Usually a doctor will conduct a series of tests in order to make a proper diagnosis. They will perform brain scans and do a physical exam. A mental status exam will also be conducted. A consultation with a neurologist will be scheduled. During this time, they will conduct several memory tests to pinpoint the cause of memory loss and check if you suffer from dementia.
During the consultation, the doctor will ask you to complete several physical exams. These include blood tests, neurological tests, and vision tests. Your mental health will be assessed as well. The goal is to determine if you have any brain scans or vision problems that would suggest that you may have a problem with your memory.
Common symptoms of dementia
The most common symptom of this disease is forgetfulness. The patient will forget several common things, such as names, phone numbers, and where they put things. They will also struggle with organization and will usually fail to follow regular routines. A clear correlation has been drawn between Alzheimer’s and dementia. People who have dementia are more likely to also have a diagnosis of cognitive impairment.

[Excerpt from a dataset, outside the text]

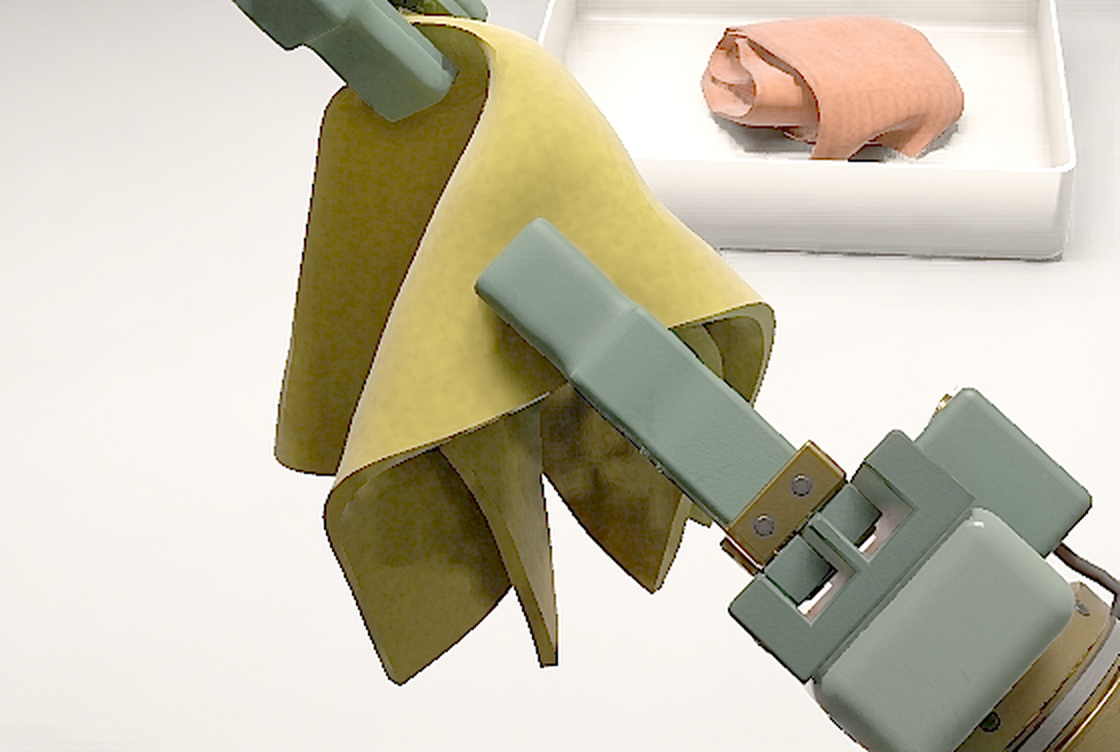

If you are an older person and you think you may have Dementia Disease, then you need to contact a professional for proper diagnosis. Cognitive impairment means that you are unable to think of or remember things. Forgetting names and places is just one symptom. Another is that you tend to experience problems with planning ahead and are unable to make logical inferences. This can be a very difficult combination to live with.
Mild cognitive impairment is described as having moderate to severe memory problems. A person who meets the above criteria has an inability to perform activities that would normally require at least moderate ability. This includes but is not limited to, writing, reading, and recognizing pictures. A person with dementia that meets this criterion has difficulty of thinking and comprehending things. In the Alzheimer’s world, having a short memory is considered a symptom of having the disease. In other words, having a short memory does not necessarily mean you have Alzheimer’s.

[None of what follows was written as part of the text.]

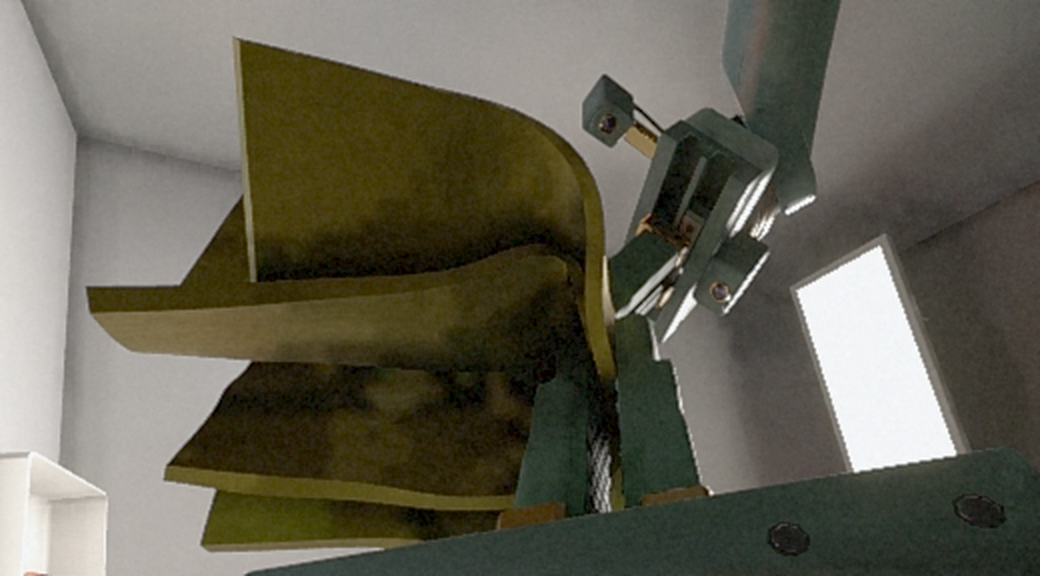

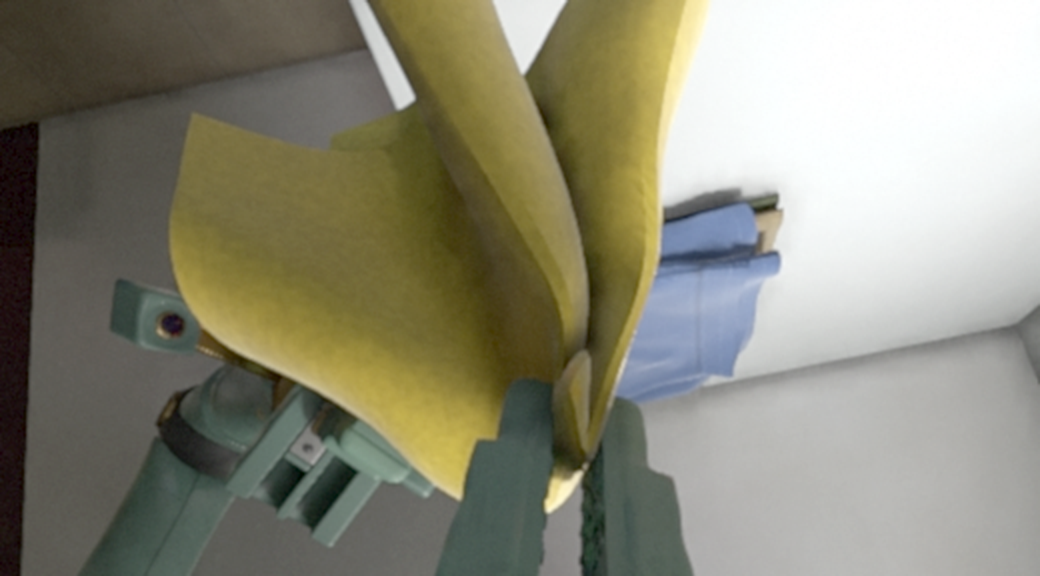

Unfortunately, having some or all of these symptoms does not always mean that you have Alzheimer’s. Sometimes, these signs will go unnoticed. Therefore, it is important that you get an early diagnosis in order to prevent further memory loss or worse. Having an early diagnosis can make the difference between full recovery and a lifetime of complications that can be avoided.
Statistics of dementia
Dementia affects about one out of every four Americans over age 65. This figure is based on a study of people conducted by the National Institute of Neurological Disorders and Stroke (NINDS). This study determined that fifty percent of people believed they had dementia when in reality, their symptoms were actually the result of another disorder. Other studies have indicated that up to twenty percent of patients who are suspected of having the disease do not have it after undergoing a proper screening process. This makes the importance of proper screening very important.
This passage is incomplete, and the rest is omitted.